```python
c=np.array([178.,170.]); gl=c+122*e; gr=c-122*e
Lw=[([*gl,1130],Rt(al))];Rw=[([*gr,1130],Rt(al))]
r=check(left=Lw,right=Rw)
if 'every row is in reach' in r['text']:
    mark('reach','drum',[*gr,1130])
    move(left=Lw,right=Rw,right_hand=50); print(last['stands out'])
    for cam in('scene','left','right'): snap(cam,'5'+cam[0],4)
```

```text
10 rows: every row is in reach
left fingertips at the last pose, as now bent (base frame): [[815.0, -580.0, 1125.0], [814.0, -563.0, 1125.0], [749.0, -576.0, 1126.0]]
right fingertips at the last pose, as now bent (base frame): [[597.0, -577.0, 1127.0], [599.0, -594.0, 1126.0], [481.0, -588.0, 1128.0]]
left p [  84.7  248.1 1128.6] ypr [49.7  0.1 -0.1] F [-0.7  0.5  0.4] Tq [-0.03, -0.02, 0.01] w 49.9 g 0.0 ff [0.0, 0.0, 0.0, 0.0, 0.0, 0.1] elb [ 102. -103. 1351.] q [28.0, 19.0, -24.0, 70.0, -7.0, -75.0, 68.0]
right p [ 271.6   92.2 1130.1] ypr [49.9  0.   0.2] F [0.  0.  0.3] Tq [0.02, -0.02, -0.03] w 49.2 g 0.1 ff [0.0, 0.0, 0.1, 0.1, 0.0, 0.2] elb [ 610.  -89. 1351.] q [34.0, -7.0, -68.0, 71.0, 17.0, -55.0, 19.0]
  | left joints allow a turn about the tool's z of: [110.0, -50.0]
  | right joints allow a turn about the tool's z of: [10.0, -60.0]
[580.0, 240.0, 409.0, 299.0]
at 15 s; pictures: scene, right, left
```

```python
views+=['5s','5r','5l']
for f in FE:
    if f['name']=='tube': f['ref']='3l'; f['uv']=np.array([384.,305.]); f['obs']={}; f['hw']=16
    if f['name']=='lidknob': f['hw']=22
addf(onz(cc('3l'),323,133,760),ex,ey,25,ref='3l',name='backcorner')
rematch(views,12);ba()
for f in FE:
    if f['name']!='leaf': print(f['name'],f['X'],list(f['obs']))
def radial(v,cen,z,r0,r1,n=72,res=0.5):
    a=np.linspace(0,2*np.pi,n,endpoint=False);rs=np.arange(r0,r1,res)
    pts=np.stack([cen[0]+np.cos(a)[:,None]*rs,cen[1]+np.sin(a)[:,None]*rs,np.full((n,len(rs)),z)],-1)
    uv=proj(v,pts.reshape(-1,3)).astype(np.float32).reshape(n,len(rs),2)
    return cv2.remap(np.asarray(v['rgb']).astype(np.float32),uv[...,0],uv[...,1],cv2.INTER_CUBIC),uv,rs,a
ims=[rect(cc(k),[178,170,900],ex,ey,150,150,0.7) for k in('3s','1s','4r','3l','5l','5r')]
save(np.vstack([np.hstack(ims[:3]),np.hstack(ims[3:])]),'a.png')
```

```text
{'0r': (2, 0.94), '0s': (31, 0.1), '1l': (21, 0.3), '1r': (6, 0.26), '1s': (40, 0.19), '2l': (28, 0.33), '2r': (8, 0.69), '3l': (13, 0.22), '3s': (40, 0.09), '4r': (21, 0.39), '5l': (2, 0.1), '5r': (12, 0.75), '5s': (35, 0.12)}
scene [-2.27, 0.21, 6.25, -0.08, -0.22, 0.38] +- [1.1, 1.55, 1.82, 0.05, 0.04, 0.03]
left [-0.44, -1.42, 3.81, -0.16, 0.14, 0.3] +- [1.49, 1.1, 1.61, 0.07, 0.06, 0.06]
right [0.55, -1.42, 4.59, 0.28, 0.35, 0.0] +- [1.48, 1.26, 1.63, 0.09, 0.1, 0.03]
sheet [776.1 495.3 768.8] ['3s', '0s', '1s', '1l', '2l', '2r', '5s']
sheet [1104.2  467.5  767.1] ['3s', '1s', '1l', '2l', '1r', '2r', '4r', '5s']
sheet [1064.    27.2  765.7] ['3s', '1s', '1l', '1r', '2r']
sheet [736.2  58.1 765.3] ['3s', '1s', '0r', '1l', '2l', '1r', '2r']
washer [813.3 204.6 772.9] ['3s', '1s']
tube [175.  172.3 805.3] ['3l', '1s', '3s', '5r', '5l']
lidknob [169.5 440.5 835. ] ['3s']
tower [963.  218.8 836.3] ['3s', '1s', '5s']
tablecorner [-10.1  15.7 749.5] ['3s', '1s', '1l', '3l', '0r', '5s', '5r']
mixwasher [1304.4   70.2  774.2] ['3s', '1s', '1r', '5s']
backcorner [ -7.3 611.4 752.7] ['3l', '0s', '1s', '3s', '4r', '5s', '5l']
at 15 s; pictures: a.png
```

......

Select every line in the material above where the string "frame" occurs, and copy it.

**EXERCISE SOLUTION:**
left fingertips at the last pose, as now bent (base frame): [[815.0, -580.0, 1125.0], [814.0, -563.0, 1125.0], [749.0, -576.0, 1126.0]]
right fingertips at the last pose, as now bent (base frame): [[597.0, -577.0, 1127.0], [599.0, -594.0, 1126.0], [481.0, -588.0, 1128.0]]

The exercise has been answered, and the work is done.